The best thing that happened to Fuhr in Crystal City was meeting his future wife, Barbara, the daughter of a German wire service correspondent who refused to be repatriated when war broke out and instead, insisted on remaining in the United States with his American wife and child. So they were interned. But marriage between Fuhr and Barbara had to wait well beyond the end of World War II in 1945. First the Fuhrs had to stay on in Crystal City to help dismantle the camp. Then they were transferred to Ellis Island, N.Y. where conditions were worse, where the food was barely edible and where the detainees were allowed only brief moments in the open air every day.

It wasn't until 1948 that the last German-American detainees were released from Ellis Island due to efforts of Republican Senator William Langer from North Dakota.

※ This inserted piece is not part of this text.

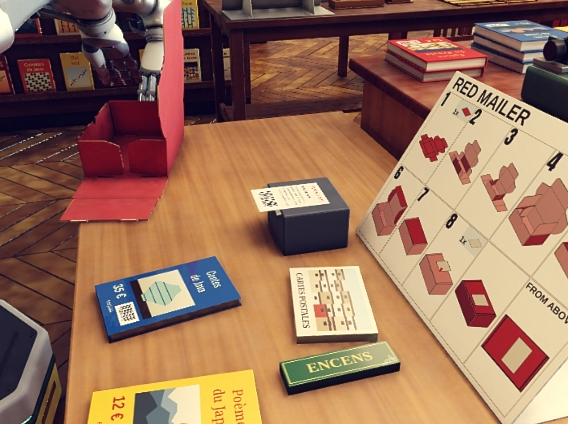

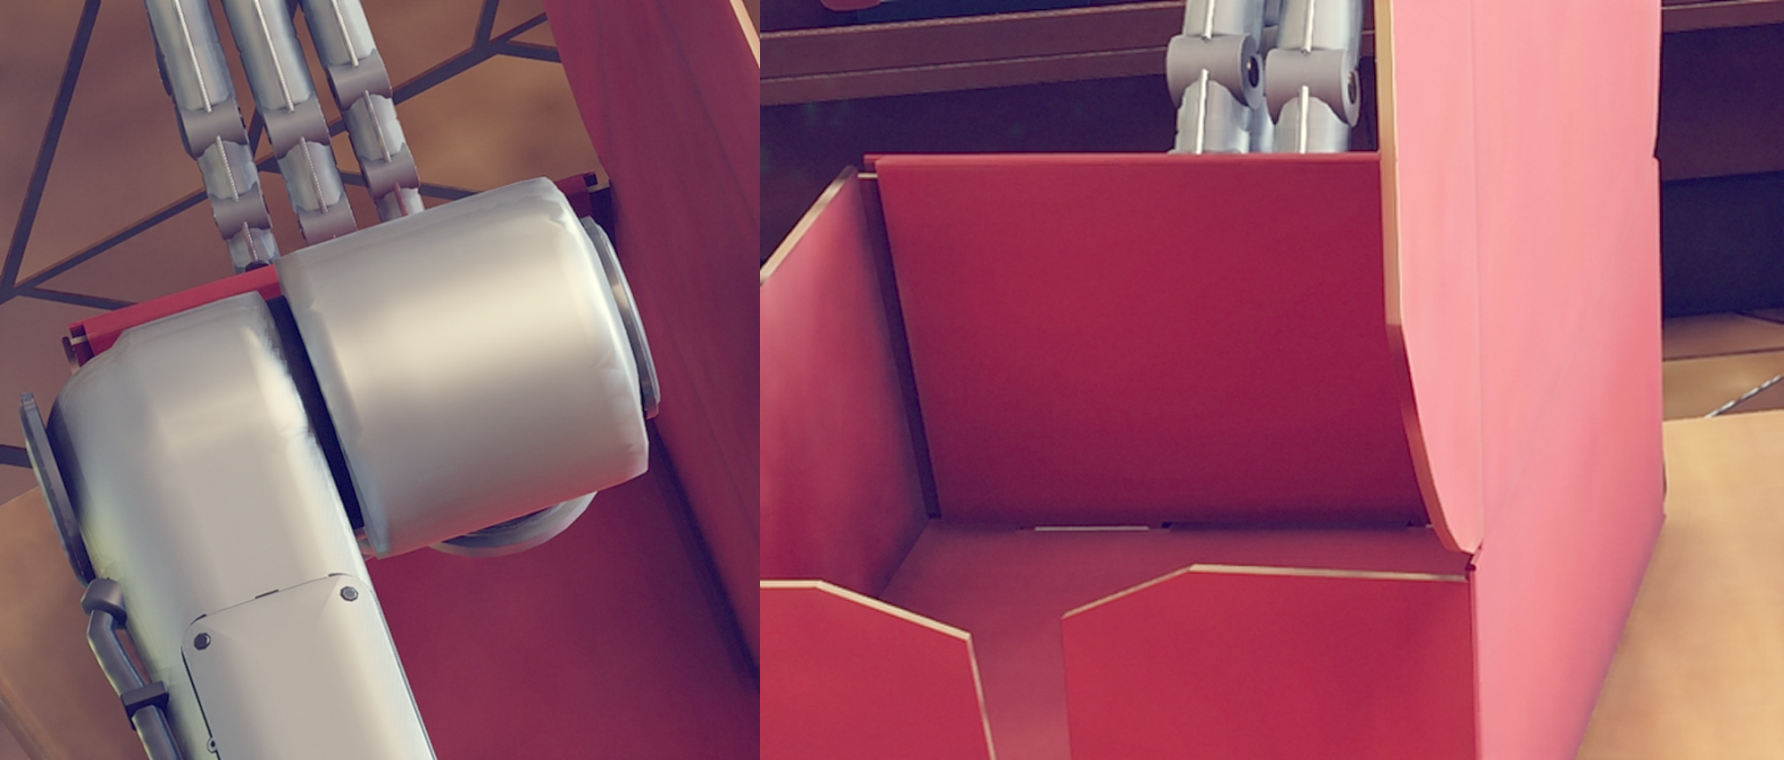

Before they were allowed to go, most were made to sign secrecy oaths. "Many (were) threatened with deportation with no prospect of return if they spoke of their ordeal," according to Karen E. Ebel, an internee's daughter heading the German American Internee Coalition. "Many internees, always fearful, (took) their secret to their graves [...] Reportedly, camp employees (were also made to) sign oaths of secrecy."

After their release, most detainees faced destitution. Their bank accounts were frozen, their properties gone. Worse still, their wartime experience of humiliation and stigmatization left them with "deep psychological scars," said Fuhr. "This is why we must encourage these people to tell their story without fear of recrimination. They are not criminals but persons caught in the web of wartime hysteria."

Largely due to organizations such as Ebel's, the House of Representatives Judiciary Committee's Subcommittee on Immigration, Citizenship, Refugees, Border Security and International Law began debating their fate this spring. In a hearing, it focused on the U.S. treatment of European Americans, Latin Americans, Japanese Latin Americans and Jewish refugees during World War II.

Whether in years to come German-American victims of U.S. detention policies in World War II will receive compensation as did their Japanese and Italian counterparts, is doubtful, according to Fuhr. "At any rate, even if money was offered to me I wouldn't take it. I was not the one who lost everything: my father was and he is dead."

Despite losing years of his youth, Fuhr did well in life. Working as a secretary, his wife Barbara paid for his education, which allowed him to finish high school, graduate from college with honors, and then obtain an MBA. Then followed a successful career in industry: His last position was that of national sales manager of Pioneer Plastics Corporation, a leading producer of high quality laminates.

"I was blessed with a wonderful marriage of 56 years," said Fuhr, whose wife died a few years ago. "I have been to Germany six times and developed a sense of belonging there." But of course he knows that this is no option for him. He will doubtlessly live out his days in America, loved by his children, grandchildren and great-grandchildren - and to live with his memories but not in the way other former detainees did. They suffered their shame silently. Fuhr is determined to continue speaking out.


Picture above: It couldn't happen here? An aerial view of the Crystal City internment camp (top). Above, Eberhard Fuhr at a traveling exhibition of the German detention experience in the U.S. Below, internees at Crystal City gather.